It had a tough job in keeping such a big man like my dad upright.

I never listened to those church services, I stared intently at their chests and marvelled at what each piece of highly polished metal represented.

I dreamed up stories of their heroics, rescuing friends in a hail of bullets and saving children from certain destruction. I wondered how many more medals would have been given out if half of the men who had died had in fact, survived the Great War.

I could never truly compare myself to those men. I never thought I’d get the opportunity to display what little courage and bravery I had, I worked as a butcher’s apprentice until a few years ago.

Everyone else was signing up, so why shouldn’t I? That was my reasoning. I had more courage in a pack of friends, boys on their own are never confident in anything.

My mother didn’t have the exact same outlook, she had paced around the kitchen screaming.

“Your Dad! Look what it did to him! He’s never been the same and now you’re going!”

There was no talking her down, she’d made up her mind at the outbreak of war that I wasn’t to go.

My father sat quietly, in a chair in the corner of the kitchen, ignoring my mother’s pleas to join in the rather one sided debate.

He twizzled his stick in his hands, mulling things over, or reliving the nightmare. I couldn’t quite tell.

He spoke quietly, but assertively, my mother sat down as he began to talk.

“He must go. It’s his duty.”

His tear-filled eyes looked up and met my mother’s, whose tears had already begun racing to the ground.

The three of us sat there, frozen in a stunned silence in anticipation of what was to come.

“The boy more than likely won’t see action anyway” he rasped reassuringly. I could tell he was lying, even if my mother didn’t.

The sniffles grew weaker as my mother retreated upstairs, taking her sodden hanky with her. The floorboards creaked gently as I heard her sit in the rocking chair that occupied the corner of their room.

“But, if you do, prepare yourself. It is hell on earth. Nothing will compare to it. You do not look out for your friends, you think you will, but you won’t. It’s all about survival”.

Goosebumps rippled their way over my skin, a chill sent straight up my spine, he had never spoken to me with such sincerity and foreboding in his voice before.

He withdrew a cigarette from his golden case, offered me one, which I declined, before he lit his. The path of his smoke twisted in the air and twirling, rose up, glided in the air for a moment, before dissipating into nothing.

We sat in silence, he finished his cigarette, before dad grunted himself out of his chair and hobbled his way up the stairs.

 

 

3.

The slow whooshing of wind passing over the wings continued incessantly as I began desperately throwing my head round in all directions, trying to spot our target.

We had to be perfect, there was no margin for error, we must land within a few hundred metres of our target. Anything more than that and we would render every man in the back of my craft completely useless.

They might as well be killed.

I heard the heavy, wooden and uncooperative door behind me slide open as the men cooped up behind me took a look at the ground below.
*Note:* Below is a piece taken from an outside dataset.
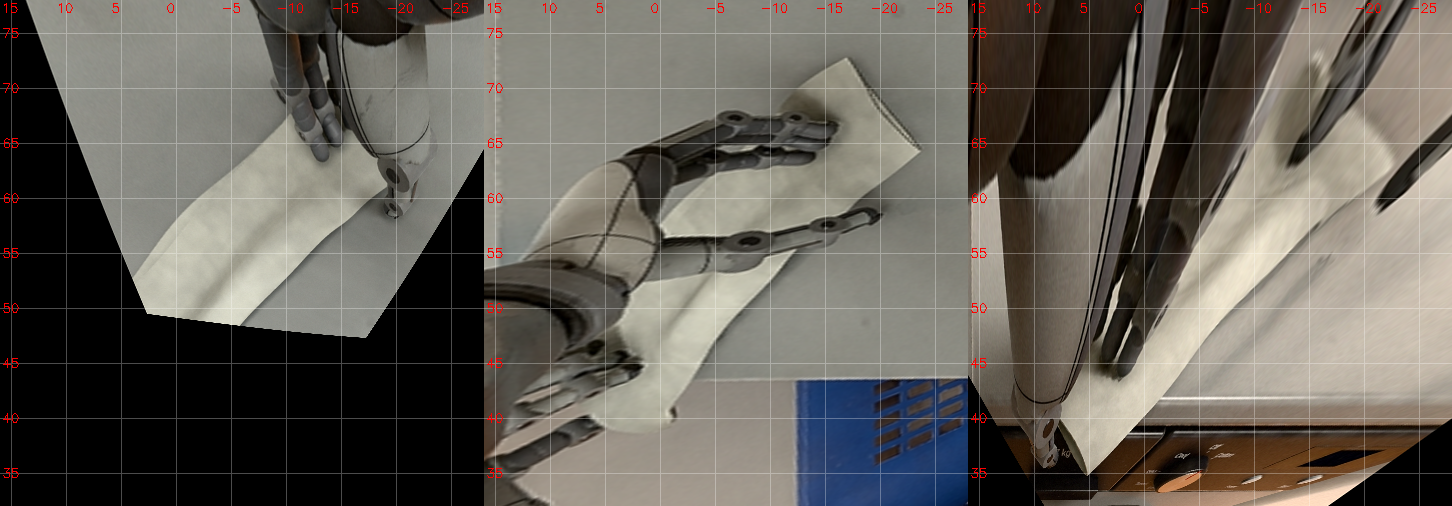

I hoped that they would give us a hand in spotting our objective but knew that until we hit the ground, everything was down to me and my co-pilot. They were merely passengers in a very heavy object, gracefully falling to the ground.

Some of the boys were expecting children. Some were due quite soon whereas others had found out a few days before leaving. They had been overjoyed.
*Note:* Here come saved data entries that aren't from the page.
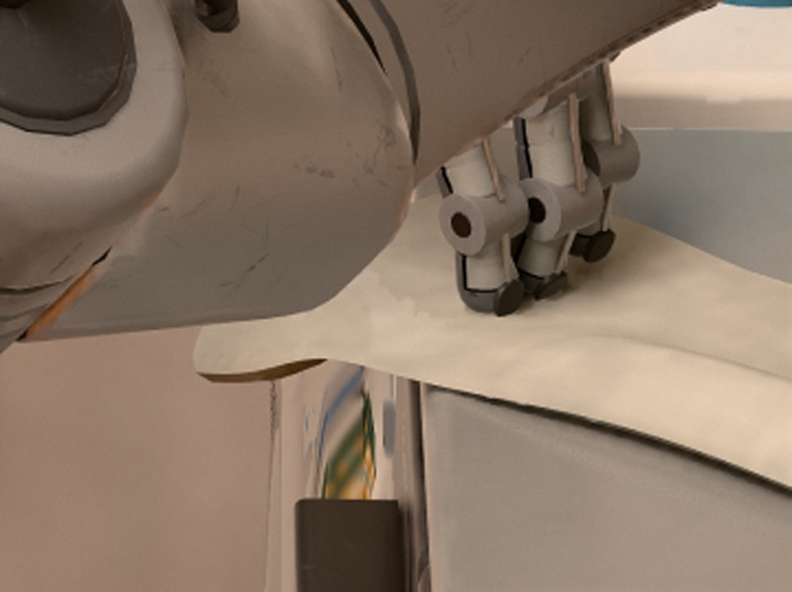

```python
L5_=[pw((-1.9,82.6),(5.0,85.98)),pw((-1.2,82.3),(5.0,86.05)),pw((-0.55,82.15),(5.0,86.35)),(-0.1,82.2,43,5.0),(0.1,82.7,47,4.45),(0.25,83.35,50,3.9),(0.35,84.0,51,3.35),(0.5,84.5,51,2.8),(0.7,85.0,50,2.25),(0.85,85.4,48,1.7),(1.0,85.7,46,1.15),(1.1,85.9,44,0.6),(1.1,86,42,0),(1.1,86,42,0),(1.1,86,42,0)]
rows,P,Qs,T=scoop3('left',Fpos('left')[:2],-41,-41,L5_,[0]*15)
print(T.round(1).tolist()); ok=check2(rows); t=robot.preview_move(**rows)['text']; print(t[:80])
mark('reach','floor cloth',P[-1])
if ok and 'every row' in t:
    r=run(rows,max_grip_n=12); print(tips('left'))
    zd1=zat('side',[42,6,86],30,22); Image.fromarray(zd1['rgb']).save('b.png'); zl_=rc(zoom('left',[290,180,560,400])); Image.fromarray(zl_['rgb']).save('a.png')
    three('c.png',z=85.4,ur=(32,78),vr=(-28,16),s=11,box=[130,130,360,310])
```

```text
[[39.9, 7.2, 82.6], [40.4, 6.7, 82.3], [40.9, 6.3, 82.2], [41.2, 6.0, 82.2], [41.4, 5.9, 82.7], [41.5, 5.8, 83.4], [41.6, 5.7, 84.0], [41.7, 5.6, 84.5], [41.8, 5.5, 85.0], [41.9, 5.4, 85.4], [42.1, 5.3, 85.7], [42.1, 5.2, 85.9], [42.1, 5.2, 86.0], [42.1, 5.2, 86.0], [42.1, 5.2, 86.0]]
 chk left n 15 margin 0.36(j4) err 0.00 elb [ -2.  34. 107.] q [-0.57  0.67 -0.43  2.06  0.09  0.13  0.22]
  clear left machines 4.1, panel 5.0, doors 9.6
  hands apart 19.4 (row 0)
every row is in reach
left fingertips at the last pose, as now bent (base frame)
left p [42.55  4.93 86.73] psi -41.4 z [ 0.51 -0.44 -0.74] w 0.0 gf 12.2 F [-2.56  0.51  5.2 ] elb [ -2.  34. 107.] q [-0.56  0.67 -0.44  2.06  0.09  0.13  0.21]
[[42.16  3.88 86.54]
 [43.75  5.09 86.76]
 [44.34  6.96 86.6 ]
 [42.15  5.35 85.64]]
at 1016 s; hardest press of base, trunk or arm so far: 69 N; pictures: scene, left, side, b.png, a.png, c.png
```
One by one they had received letters, insisted we should all head out, the pilots included, for a big booze up to celebrate. It would have been rude to say no, not to mention detrimental to their morale.
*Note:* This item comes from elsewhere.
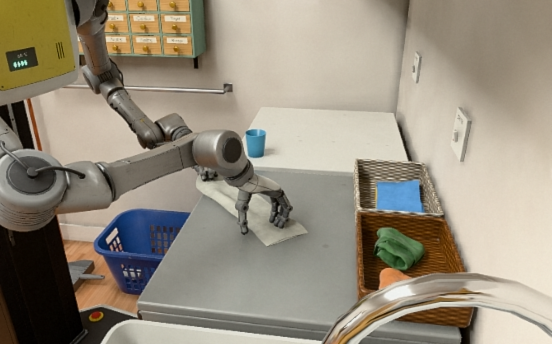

I wondered if they would ever see their children, some of them, I prayed earnestly, would get to see them grow up, but others, I was not a naïve person, would never see their home again, let alone their child.

I was not normally negative, but the overwhelming tide of pessimism that drowned me was having a dangerous effect on me. I tried my best to flick my mind back to the task at hand. If I could help them land safely, and in the correct place, then maybe they would have a better chance at survival and getting back to their loved ones.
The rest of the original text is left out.